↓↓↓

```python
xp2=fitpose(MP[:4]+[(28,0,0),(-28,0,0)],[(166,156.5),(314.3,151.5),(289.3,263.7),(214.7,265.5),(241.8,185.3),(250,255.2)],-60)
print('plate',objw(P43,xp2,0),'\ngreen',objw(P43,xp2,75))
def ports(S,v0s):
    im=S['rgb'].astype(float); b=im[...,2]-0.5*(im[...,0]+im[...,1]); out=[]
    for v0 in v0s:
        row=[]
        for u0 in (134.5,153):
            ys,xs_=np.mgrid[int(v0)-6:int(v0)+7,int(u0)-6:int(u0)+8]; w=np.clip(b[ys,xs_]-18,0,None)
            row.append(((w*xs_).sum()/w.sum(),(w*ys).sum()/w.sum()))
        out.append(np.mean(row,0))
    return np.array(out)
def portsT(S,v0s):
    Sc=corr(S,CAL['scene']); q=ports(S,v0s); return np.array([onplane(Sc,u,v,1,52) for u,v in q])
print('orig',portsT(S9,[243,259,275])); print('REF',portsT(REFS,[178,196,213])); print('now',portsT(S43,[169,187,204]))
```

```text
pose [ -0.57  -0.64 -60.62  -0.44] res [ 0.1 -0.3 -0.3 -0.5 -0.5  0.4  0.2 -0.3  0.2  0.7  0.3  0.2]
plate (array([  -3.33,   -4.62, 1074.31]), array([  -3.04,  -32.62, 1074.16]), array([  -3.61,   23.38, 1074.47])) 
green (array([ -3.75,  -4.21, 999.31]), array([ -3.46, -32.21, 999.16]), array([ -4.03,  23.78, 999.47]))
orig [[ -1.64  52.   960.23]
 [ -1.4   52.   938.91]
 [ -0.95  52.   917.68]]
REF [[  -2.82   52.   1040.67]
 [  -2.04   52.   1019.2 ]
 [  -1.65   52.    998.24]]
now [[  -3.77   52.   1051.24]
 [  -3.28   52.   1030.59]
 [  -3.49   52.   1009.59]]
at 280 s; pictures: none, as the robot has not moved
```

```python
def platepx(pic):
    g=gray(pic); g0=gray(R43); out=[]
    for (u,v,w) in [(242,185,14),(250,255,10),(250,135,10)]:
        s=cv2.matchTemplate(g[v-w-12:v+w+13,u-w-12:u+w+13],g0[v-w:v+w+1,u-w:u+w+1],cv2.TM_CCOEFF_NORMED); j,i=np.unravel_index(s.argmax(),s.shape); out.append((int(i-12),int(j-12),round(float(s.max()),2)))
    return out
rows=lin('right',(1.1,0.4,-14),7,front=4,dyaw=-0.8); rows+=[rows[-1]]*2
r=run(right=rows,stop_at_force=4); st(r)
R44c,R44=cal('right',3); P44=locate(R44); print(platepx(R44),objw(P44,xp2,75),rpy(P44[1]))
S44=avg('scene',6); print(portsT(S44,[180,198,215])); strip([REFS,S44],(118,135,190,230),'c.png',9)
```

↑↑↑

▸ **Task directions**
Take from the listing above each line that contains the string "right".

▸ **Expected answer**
rows=lin('right',(1.1,0.4,-14),7,front=4,dyaw=-0.8); rows+=[rows[-1]]*2
r=run(right=rows,stop_at_force=4); st(r)
R44c,R44=cal('right',3); P44=locate(R44); print(platepx(R44),objw(P44,xp2,75),rpy(P44[1]))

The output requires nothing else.